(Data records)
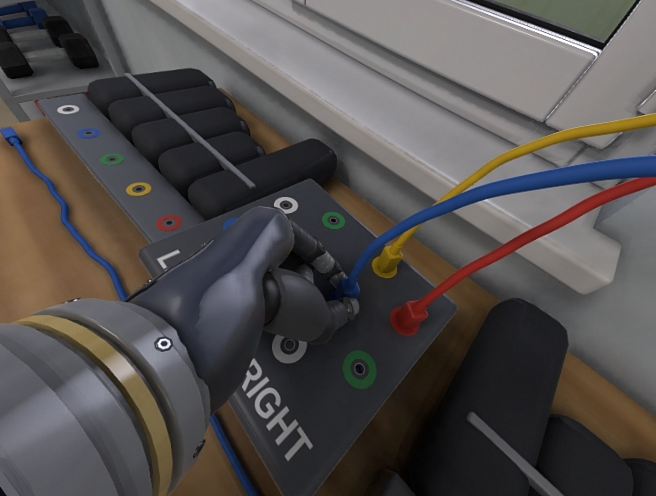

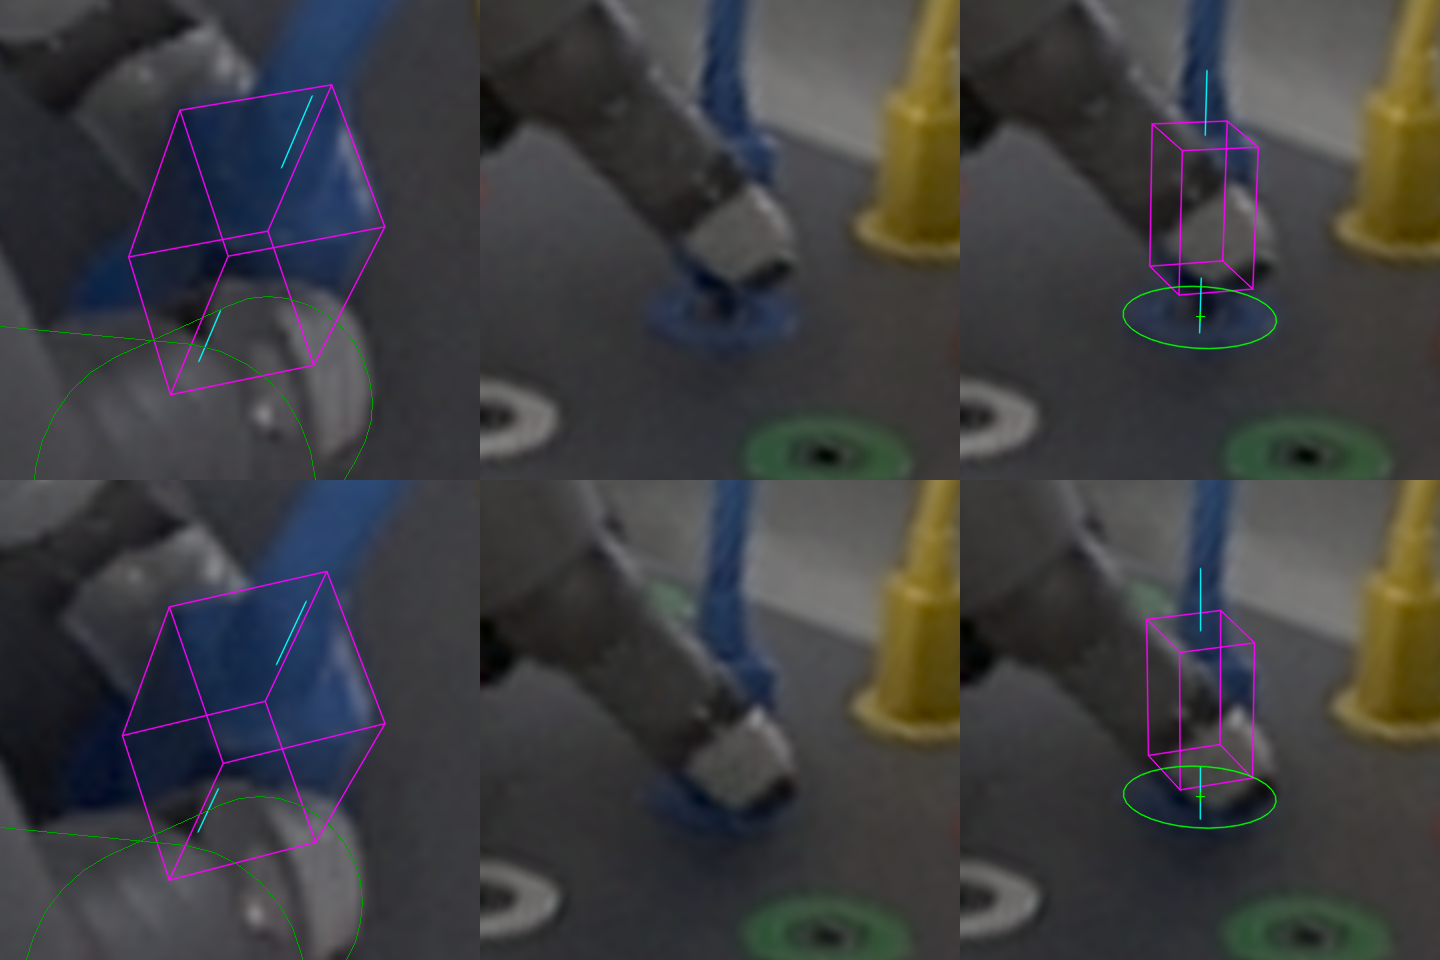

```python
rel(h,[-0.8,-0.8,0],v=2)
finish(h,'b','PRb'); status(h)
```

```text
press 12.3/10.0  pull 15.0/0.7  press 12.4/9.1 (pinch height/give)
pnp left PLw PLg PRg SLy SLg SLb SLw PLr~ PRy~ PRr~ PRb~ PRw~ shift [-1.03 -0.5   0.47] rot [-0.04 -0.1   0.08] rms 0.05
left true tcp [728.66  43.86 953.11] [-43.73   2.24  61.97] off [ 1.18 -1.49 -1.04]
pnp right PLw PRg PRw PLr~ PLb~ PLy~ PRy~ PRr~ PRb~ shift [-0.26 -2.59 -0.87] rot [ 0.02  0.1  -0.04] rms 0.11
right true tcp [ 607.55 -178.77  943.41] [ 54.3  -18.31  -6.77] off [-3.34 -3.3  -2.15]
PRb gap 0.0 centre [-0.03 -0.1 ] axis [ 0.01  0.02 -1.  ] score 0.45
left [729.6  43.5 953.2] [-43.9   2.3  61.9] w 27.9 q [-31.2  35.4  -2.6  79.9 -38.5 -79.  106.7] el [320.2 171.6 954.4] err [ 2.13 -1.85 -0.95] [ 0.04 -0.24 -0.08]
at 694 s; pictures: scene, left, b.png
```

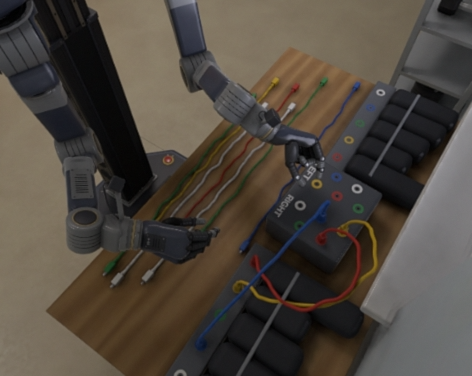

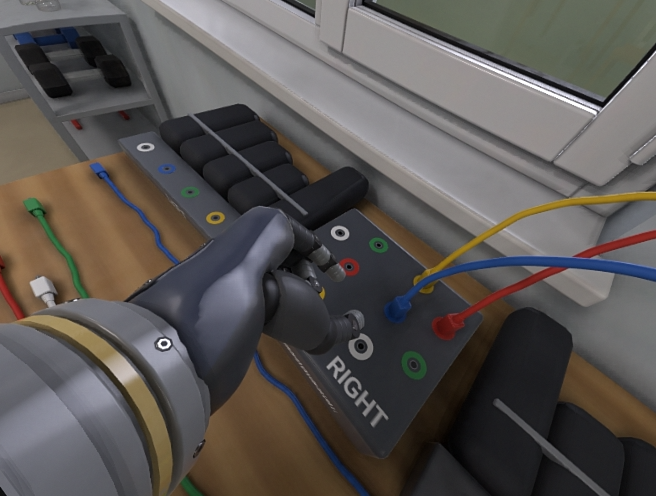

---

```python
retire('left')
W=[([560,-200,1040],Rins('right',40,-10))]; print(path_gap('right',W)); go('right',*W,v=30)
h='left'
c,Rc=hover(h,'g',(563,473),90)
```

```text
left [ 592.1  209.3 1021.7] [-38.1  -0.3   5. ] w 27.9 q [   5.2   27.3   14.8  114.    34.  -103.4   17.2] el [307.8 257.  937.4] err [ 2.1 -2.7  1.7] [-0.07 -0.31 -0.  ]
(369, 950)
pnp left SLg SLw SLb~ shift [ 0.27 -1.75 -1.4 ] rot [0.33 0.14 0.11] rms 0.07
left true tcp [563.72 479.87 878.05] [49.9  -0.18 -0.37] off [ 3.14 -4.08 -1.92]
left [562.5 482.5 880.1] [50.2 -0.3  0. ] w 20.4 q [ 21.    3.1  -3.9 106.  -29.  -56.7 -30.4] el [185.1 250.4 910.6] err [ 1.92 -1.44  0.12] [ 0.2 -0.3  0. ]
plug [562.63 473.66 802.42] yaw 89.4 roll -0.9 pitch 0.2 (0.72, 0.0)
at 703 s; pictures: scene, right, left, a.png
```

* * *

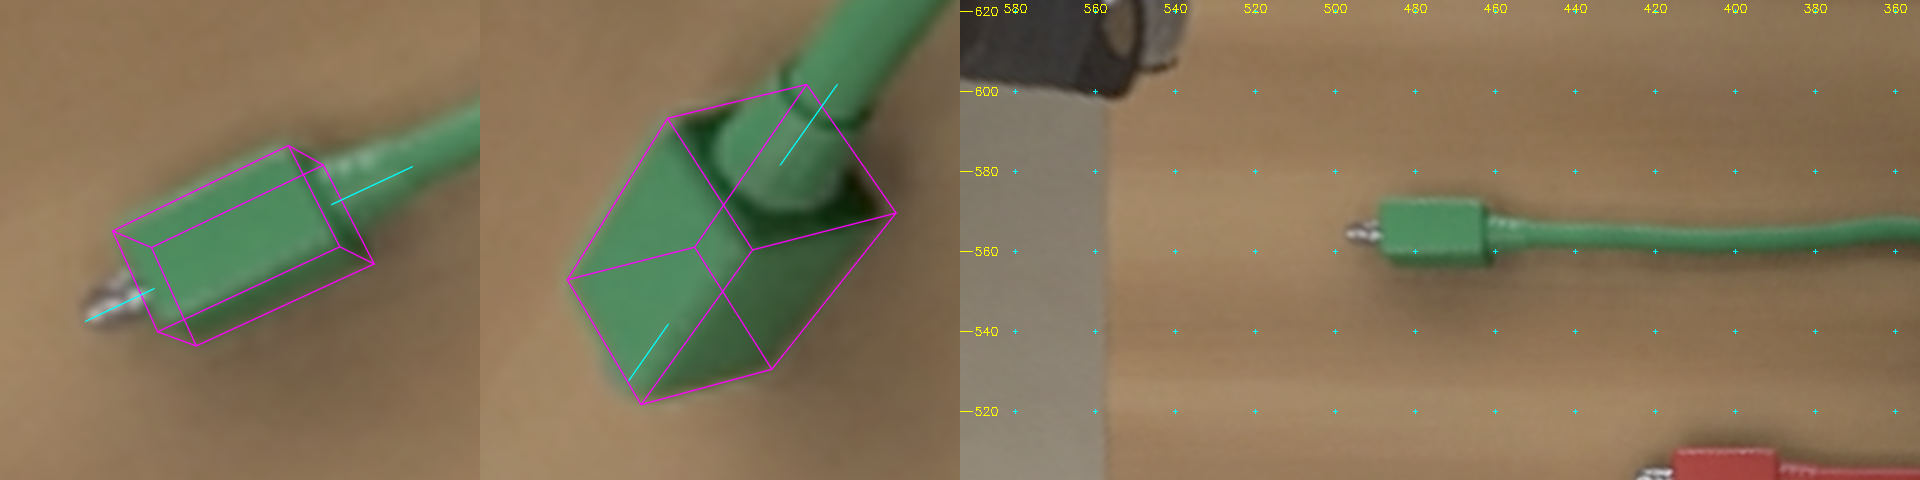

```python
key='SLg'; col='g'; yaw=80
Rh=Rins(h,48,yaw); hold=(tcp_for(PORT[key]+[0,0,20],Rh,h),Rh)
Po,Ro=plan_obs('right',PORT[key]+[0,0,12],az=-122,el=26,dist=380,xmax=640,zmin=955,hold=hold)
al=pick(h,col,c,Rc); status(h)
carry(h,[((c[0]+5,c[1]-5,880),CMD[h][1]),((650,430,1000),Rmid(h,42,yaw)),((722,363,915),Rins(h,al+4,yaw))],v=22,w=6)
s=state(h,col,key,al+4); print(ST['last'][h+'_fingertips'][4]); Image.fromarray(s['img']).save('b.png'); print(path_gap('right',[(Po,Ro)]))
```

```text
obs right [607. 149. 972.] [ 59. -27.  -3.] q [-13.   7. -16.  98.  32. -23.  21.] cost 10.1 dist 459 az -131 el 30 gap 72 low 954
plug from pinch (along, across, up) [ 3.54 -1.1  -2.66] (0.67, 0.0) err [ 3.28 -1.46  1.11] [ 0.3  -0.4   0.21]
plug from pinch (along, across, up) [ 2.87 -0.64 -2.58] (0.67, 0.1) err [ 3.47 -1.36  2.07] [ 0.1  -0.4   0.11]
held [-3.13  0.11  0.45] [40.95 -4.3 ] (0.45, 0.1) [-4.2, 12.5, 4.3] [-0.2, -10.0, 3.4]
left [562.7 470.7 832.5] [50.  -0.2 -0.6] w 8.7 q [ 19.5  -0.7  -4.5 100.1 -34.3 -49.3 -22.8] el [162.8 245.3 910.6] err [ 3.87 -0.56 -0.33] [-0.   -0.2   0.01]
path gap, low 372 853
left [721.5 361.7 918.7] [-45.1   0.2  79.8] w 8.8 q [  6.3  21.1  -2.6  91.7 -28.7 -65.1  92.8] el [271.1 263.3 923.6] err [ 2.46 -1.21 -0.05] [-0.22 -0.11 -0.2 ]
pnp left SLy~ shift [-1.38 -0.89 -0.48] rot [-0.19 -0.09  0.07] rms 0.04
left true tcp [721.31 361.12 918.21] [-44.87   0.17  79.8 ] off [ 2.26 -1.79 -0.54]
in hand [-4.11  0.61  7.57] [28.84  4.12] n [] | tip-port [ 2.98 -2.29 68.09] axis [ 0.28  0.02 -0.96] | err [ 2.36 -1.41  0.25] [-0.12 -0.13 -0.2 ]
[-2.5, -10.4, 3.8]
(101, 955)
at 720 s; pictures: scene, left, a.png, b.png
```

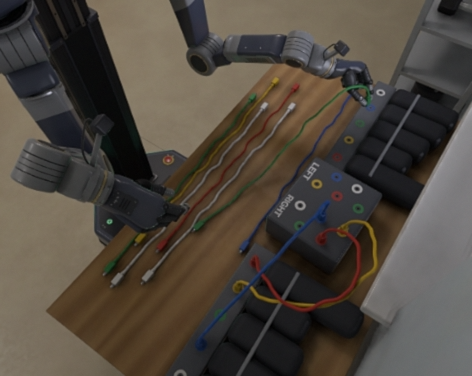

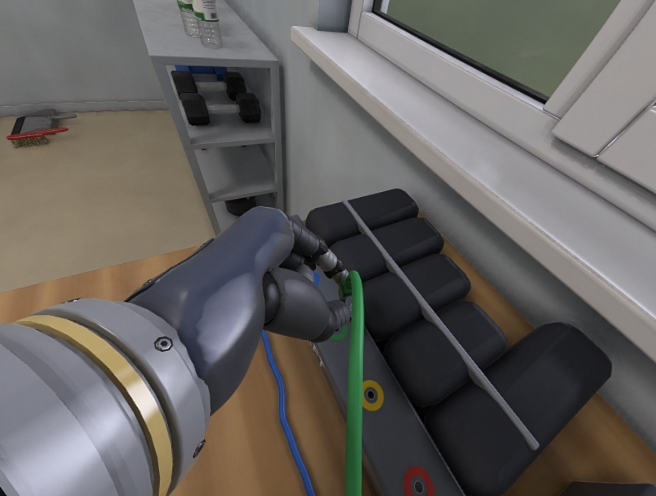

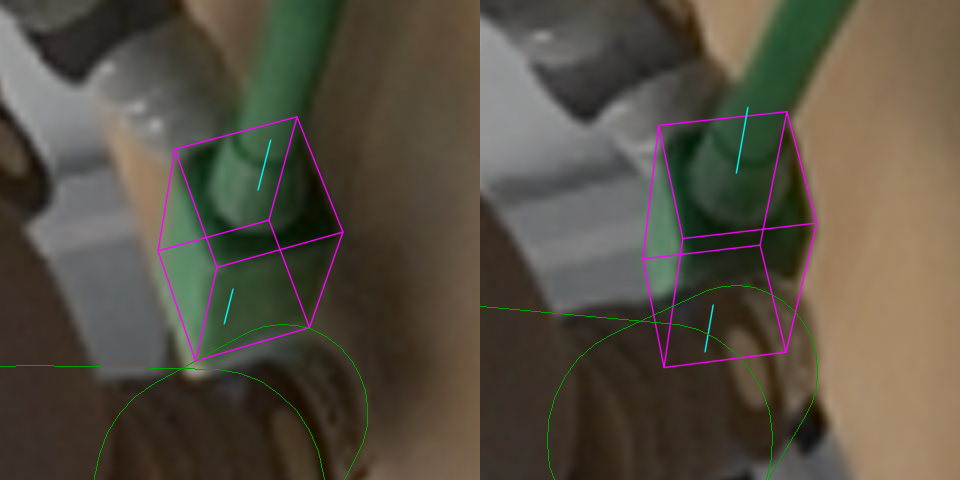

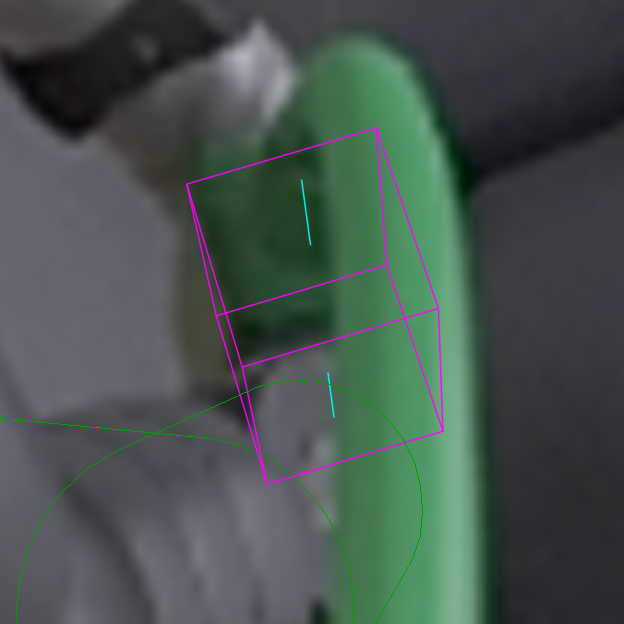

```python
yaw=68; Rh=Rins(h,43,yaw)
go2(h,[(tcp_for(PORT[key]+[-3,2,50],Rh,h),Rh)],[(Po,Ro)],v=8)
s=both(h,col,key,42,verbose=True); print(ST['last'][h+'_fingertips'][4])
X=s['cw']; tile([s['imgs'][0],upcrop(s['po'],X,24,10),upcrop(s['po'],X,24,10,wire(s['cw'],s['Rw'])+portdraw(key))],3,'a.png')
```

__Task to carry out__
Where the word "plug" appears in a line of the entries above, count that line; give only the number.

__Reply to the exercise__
3